Objective: To evaluate the activity of DNA polbeta promoter on p53 gene in salivary adenoid cystic carcinoma (SACC) cells.
Methods: The luciferase activity was examined and used to evaluate the activity of DNA polbeta promoter on SACC-83 cells. Eukaryotic expression plasmids of p53 gene were constructed and stably transfected into SACC-83 cells. RT-PCR was used to assess the expression of p53 gene. The SACC-83 cells were subjected to the treatments of H2O2, ultraviolet radiation, Bleocin, and affected p53 mRNA and protein level in SACC-83 cells were characterized with RT-PCR and Western blotting.

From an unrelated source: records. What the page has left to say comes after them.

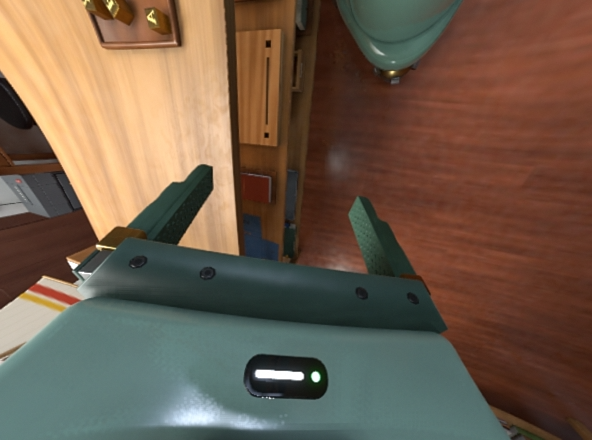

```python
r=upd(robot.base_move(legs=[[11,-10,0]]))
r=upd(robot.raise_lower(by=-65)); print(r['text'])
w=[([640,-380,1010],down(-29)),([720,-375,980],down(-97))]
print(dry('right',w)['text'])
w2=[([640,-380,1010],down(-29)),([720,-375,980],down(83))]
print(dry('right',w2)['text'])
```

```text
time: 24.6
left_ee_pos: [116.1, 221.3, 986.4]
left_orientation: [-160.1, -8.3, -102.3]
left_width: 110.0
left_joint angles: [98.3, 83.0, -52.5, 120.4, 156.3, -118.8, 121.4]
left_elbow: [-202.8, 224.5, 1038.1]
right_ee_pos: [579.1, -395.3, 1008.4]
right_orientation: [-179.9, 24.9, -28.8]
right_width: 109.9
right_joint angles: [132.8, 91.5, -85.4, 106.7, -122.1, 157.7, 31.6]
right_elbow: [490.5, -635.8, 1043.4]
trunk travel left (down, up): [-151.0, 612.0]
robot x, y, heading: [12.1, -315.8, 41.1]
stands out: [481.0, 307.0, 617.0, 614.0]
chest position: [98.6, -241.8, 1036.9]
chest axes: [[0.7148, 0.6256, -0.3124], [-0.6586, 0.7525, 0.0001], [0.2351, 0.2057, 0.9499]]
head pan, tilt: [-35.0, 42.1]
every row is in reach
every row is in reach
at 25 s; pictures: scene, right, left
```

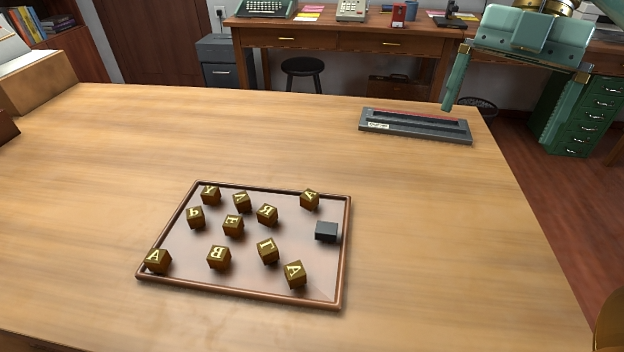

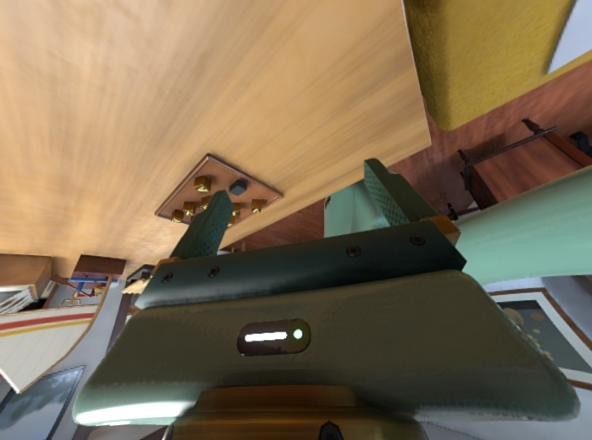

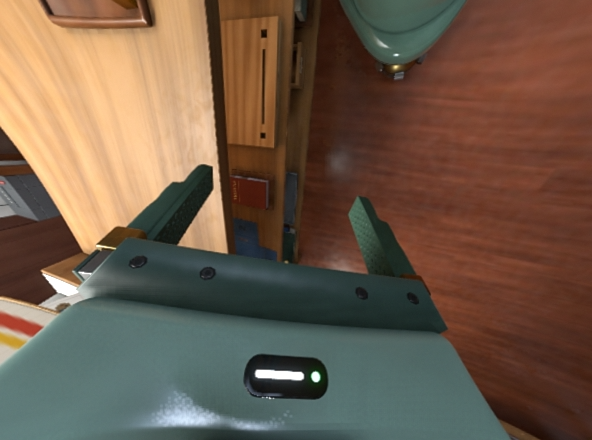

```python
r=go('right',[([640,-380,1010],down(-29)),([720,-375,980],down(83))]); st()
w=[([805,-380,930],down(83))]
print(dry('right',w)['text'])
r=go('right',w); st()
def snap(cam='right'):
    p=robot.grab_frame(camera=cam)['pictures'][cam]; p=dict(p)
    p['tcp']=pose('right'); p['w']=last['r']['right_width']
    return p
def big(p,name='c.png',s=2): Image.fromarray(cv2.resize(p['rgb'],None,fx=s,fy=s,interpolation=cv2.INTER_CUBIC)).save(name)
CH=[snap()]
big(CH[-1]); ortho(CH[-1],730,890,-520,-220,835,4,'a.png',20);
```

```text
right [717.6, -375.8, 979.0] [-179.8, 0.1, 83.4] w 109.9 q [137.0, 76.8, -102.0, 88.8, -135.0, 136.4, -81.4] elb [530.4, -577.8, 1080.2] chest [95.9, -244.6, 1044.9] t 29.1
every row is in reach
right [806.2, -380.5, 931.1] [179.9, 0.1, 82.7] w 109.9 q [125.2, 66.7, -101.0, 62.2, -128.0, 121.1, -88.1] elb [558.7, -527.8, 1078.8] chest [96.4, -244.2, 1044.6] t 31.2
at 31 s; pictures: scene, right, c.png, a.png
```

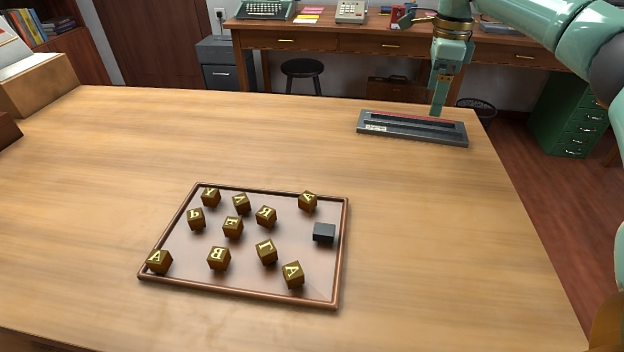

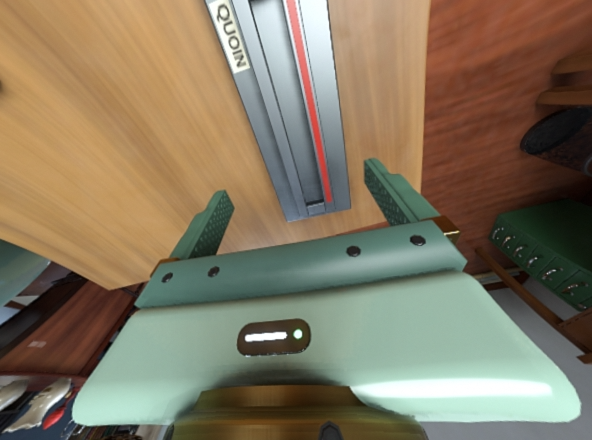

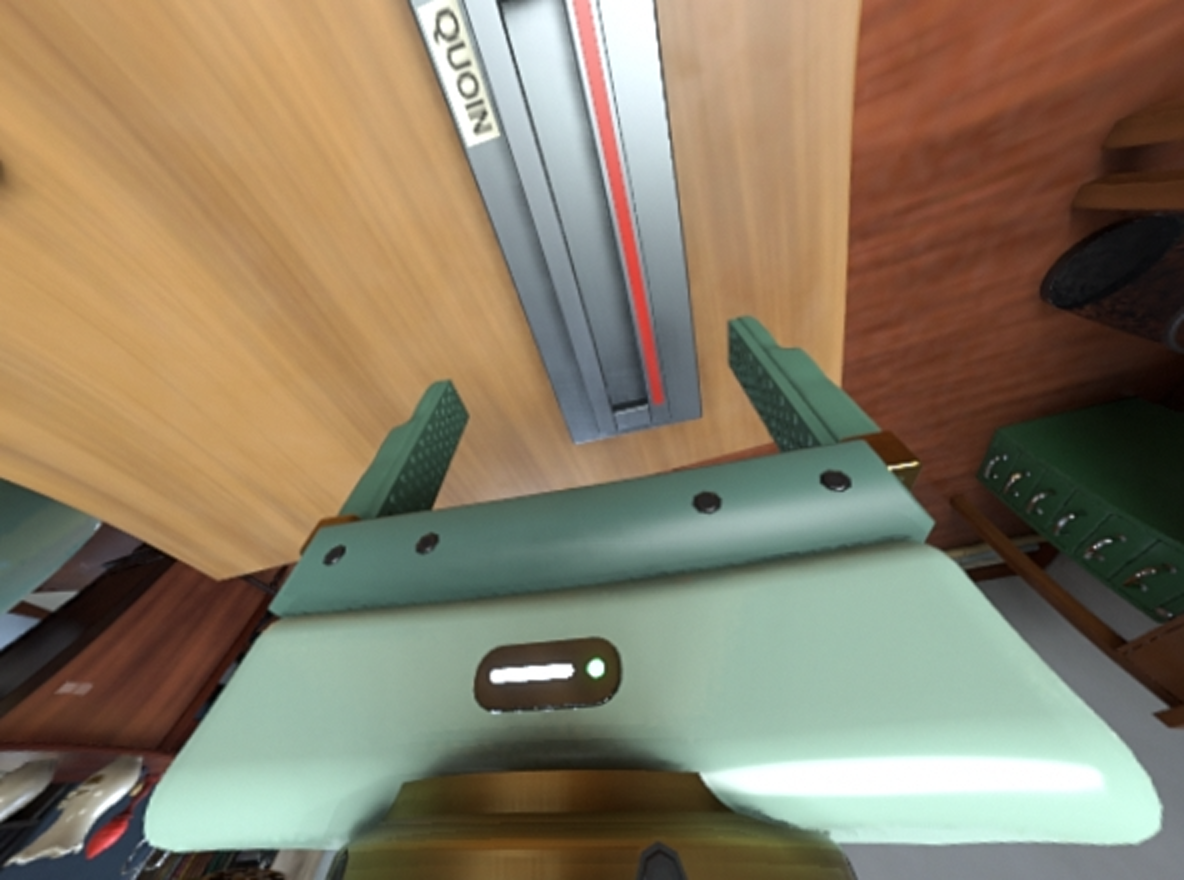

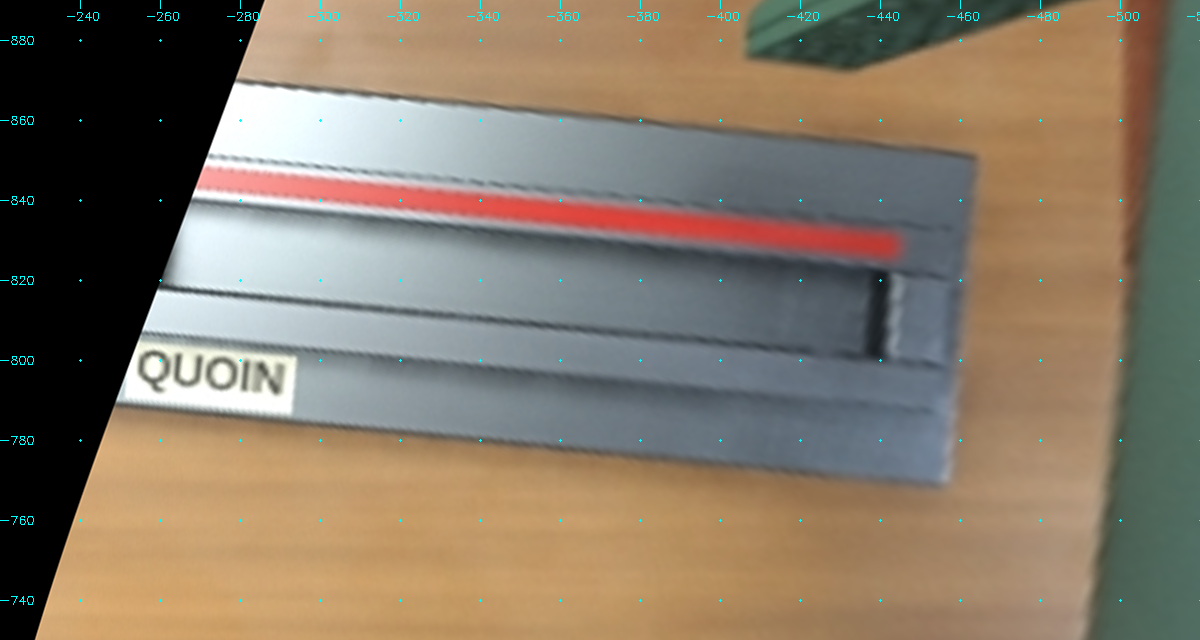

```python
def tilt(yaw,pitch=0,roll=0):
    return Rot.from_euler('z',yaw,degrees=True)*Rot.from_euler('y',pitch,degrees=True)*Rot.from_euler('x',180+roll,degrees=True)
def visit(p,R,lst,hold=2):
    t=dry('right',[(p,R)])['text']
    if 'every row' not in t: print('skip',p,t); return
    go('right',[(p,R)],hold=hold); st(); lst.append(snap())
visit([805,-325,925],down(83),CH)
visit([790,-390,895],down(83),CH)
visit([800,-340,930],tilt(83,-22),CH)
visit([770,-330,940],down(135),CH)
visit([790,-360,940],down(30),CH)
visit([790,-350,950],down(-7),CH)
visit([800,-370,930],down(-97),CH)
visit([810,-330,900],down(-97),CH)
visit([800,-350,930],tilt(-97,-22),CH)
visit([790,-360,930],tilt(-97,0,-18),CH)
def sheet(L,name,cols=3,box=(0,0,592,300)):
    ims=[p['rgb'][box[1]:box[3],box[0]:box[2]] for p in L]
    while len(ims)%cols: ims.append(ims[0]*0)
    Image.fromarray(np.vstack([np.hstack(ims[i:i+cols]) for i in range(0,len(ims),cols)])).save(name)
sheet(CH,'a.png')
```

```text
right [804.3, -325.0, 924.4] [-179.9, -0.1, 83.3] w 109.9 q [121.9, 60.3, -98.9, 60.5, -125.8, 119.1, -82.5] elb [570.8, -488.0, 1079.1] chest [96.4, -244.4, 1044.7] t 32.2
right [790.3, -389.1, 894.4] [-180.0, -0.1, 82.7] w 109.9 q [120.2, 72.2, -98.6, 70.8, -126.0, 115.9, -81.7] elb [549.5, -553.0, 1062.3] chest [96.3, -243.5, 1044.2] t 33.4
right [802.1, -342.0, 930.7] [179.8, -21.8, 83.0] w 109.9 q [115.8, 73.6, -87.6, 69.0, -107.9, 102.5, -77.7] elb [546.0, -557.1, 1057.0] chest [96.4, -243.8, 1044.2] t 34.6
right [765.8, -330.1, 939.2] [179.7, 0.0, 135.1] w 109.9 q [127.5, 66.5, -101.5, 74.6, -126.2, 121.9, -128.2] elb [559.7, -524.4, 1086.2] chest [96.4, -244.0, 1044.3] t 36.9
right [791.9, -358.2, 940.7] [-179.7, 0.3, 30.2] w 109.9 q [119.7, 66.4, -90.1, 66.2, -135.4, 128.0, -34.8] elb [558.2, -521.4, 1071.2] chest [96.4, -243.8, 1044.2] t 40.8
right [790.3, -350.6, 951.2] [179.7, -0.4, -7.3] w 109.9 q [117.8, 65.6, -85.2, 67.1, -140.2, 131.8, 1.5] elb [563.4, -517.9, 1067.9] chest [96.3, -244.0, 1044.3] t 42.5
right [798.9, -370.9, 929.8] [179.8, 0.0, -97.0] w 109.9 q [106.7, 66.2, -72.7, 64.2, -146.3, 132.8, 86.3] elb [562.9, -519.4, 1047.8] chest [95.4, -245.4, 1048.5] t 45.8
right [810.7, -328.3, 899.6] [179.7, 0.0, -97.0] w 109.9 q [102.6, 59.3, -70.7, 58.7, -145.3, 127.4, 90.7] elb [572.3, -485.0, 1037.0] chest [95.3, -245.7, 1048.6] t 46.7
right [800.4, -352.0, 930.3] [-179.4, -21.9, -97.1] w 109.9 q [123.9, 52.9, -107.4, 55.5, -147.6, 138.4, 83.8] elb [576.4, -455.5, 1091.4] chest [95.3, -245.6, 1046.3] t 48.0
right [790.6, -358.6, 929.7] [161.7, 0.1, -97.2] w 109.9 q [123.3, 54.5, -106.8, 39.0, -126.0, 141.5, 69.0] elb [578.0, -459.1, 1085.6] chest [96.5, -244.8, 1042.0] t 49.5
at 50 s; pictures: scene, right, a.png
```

Results: The result of luciferase activity proved that the activity of DNA polbeta promoter in SACC-83 cells was much higher than that of CMV promoter. The results of RT-PCR suggested that p53 gene with different promoters were all expressed effectively, but the expression efficiency was different. It was greater in DNA polbeta group than in CMV group. After DNA damage, p53 gene expression increased and DNA polbeta promoter could enhance the expression of p53 gene more than CMV promoter. The results of Western blotting indicated that the expression of P53 protein between the two groups did not show any difference.
Conclusion: In SACC cells, the activity of DNA polbeta promoter was increased and DNA polbeta promoter could enhance the expression of p53.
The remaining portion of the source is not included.